I ran a Strange Aeons scenario for some of the Conscript lads last week. I based the game on a seemingly derelict whaling ship. The title of the adventure was: 

'The Mysterious Occurrences & Strange Events on the Whaling Ship Pequodrangle'

The fellas really got into the spirit of the game which goes a loooong way in scenarios like this and so we all had a great time. 

To make things a bit simpler, and to  get the game off the ground in short order, I decided to make up characters for each of the guys beforehand, playing to their personalities, backgrounds and sense of humour. For example, Manus 'Mug' MaEoghan, who I profiled last week, was created for Dallas who I suspected would enjoy 'Mug's' psychic abilities and his quirky IRA background. 

For Greg I decided to give him a manic guns 'n bombs team as I knew he'd appreciate the mayhem they could cause on the table. Here is short rundown on his group.

First up is the leader of the team, Major Sir Humphrey Birch aka 'Bark', Scots Guards, DSC and Bar, MC, ret.

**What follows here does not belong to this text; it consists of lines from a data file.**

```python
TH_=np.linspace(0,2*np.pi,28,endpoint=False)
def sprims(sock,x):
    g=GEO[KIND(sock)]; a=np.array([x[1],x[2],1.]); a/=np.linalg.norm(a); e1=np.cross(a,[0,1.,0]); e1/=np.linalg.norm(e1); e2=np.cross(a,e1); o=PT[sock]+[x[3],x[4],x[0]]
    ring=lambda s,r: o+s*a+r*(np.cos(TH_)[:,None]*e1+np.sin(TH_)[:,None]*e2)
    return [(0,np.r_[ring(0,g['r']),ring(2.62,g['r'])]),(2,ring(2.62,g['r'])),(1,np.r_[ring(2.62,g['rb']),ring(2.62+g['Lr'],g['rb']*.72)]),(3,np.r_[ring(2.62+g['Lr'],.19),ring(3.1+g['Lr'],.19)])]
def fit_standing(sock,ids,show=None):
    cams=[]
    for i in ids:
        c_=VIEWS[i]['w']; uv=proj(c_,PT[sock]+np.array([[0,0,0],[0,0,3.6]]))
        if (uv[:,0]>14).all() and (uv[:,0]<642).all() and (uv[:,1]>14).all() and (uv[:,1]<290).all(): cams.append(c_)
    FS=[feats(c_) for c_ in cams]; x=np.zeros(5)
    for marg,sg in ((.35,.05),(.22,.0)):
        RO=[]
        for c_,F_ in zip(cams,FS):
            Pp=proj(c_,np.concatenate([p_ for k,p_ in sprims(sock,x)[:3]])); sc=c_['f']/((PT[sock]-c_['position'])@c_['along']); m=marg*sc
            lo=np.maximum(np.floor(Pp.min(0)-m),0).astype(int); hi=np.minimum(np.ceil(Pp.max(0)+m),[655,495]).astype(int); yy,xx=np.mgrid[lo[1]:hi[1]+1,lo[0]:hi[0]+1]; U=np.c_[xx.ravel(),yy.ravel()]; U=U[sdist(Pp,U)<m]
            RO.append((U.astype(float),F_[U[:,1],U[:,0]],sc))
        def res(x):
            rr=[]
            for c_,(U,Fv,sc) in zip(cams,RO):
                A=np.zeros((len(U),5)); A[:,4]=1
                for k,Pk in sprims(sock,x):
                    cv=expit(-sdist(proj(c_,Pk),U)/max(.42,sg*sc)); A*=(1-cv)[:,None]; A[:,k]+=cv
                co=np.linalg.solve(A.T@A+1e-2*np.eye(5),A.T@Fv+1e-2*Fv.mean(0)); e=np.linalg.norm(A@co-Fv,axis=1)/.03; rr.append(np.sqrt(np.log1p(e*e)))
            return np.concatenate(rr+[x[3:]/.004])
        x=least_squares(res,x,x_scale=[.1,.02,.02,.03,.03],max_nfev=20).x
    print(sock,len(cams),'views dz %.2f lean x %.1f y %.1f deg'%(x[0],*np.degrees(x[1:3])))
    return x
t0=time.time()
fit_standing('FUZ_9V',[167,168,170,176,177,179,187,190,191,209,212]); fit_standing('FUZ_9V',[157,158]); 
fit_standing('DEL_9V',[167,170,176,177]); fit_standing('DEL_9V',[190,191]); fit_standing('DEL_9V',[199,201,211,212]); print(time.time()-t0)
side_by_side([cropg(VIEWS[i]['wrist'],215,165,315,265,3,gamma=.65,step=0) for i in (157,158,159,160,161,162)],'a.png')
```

Sir Humphrey has been seconded to the League of Nations League to represent His Majesties' desire to have the United Kingdom play a leading role in the secret war against the Cthonic threat. 'Bark' has a long history of leading men in combat and is no shrinking violet when it comes to horrific missions. He is armed with his trusty Lewis Gun, 'Der Kaiser', which is always at his side and with which he is frighteningly proficient. Figure from Artizan Designs.

Sir Bark's batman is Fagan McBride aka 'McBoom' who is the team's demolitions 'expert'. 'McBoom' lost most of his face in a botched bomb disposal attempt and so often wears a gasmask to hide his horrific visage. We see him here hauling a jury-rigged fuel bomb to help 'confound and demolish' the enemy. 'Don't trip McBoom!' Figure from Musketeer's (now Footsore Miniatures) Inter-War range.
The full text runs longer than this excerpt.